Ella estuvo aquel domingo de simulacro por la vida en Bogotá y entró a la Capilla del Sagrario en la Plaza de Bolívar. “Estaban oficiando misa con cuatro asistentes y grabándola para seguramente transmitirla en streaming. Nada más virtualmente público y masivo”, cuenta. Pero tuvo una confrontación con el guardia de seguridad que que no paraba de decirle, en sus palabras, que no se podían tomar fotos. Puso su mano y su cuerpo ante a su cámara y, frente a la negativa de la fotógrafa de salir de la iglesia, el guardia llamó a la policía que nunca llegó. 

“Este es el tipo de abuso al cual como fotógrafos nos enfrentamos a menudo en este país. Un abuso de poder por parte de supuestas autoridades que desconocen las leyes y que consideran que un uniforme los transforma en ‘vigilantes’ de la honra y la intimidad ajena”, dice la fotógrafa.

Según la Corte Constitucional Colombiana, tanto la libertad de opinión como la de información pueden ser ejercidas por cualquier persona y a través de cualquier medio de expresión, pero cuando se ejercen a través de los medios masivos de comunicación se incorporan al contenido de la libertad de prensa. Hay un acento en la prohibición a la censura así como existe una ética y una maestría. 

Los teléfonos, al igual que las cámaras, son herramientas que no discriminan: registran lo que tienen al frente.

En tiempos de calle, con todo, era usual que las personas estuvieran disparando desde sus celulares poniendo a su disposición el uso de identidades indiscriminadamente. Para Peretti en el caso colombiano muchos fotógrafos, por ejemplo, retratan habitantes de calle. “A menudo son fotografías desprevenidas, de alguna manera ‘robadas’, a menudo gracias a teleobjetivos apuntados desde la acera del frente. Sin embargo, no conozco fotógrafos que hayan querido documentar en profundidad el problema de la indigencia en Colombia. Que hayan vivido con los indigentes, que los hayan acompañado en sus largas jornadas de rebusque o en los albergues (cuando los utilizan) o que hayan documentado el consumo de drogas entre ellos”. 

Esto último, dice la italiana, no sería difícil hacerlo porque documentar la vida de los que viven al margen siempre ha sido más fácil que documentar la vida de los súper ricos, en sus palabras. “Este es un país con una desigualdad social y un índice Gini entre los más elevados a nivel mundial, sin embargo, nadie documenta cómo viven los estratos altos –y altísimos– de este país. Mucho más fácil entrar a lo que era el Bronx y disparar a personas en dificultad”. 

La fotógrafa hace una salvedad y pide no confundir: “Los teléfonos, al igual que las cámaras, son herramientas que no discriminan: registran lo que tienen al frente”. Para hablar de fotografía y de oficio fotográfico, como dice ella y como lo dicta el sentido común, hace falta que detrás de estos aparatos haya un ojo, una sensibilidad y un cerebro que conozca el léxico del quehacer. 

Castillo, por ejemplo, no cree que sea necesaria una ley que exija tener de principio la claridad para no hacer algo que, si me denigra a mí, también al otro.

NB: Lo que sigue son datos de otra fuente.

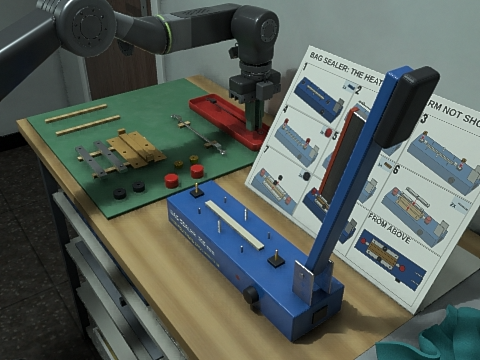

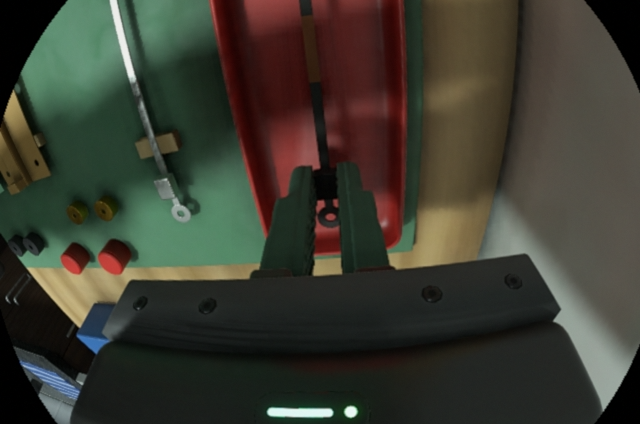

Sin embargo, rechaza la falta de compostura y autocontrol del que entra de manera invasiva a un espacio. “Que haya una exposición como a la que estamos acostumbrados y pasemos a la vulnerabilidad de ser acechados, agrava este estado de tensión, sobre todo ahora en cuarentena, porque la irritabilidad se puede subir de manera absurda en medio de la crisis”, concluye la abogada y activista de Karisma. 

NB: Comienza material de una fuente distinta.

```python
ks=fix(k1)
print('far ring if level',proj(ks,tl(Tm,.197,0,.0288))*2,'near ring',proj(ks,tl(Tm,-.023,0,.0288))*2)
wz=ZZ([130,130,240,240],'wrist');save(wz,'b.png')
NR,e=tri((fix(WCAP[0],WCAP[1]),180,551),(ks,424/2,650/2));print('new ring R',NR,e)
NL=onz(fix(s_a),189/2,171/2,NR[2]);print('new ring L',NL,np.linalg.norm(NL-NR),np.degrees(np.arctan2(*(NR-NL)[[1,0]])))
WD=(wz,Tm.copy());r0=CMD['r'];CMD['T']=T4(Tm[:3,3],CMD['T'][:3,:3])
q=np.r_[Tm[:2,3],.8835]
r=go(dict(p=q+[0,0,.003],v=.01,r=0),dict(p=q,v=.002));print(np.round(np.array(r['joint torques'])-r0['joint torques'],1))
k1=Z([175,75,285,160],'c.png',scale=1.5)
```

Peretti insiste en que estas herramientas nos dan la ilusión que somos todos fotógrafos, videógrafos, reporteros… pero la herramienta sin el conocimiento, y la capacidad de contar y tejer fino, como dice, no es nada: “Henry Cartier-Bresson solía decir que tomar una foto es poner el ojo, la mente y el corazón en la misma línea de mira. Sin ser pensantes detrás de esos aparatos, no queda sino un registro, el mismo que hacen los billones de cámaras de seguridad que a diario nos graban en nuestras andanzas por el mundo”.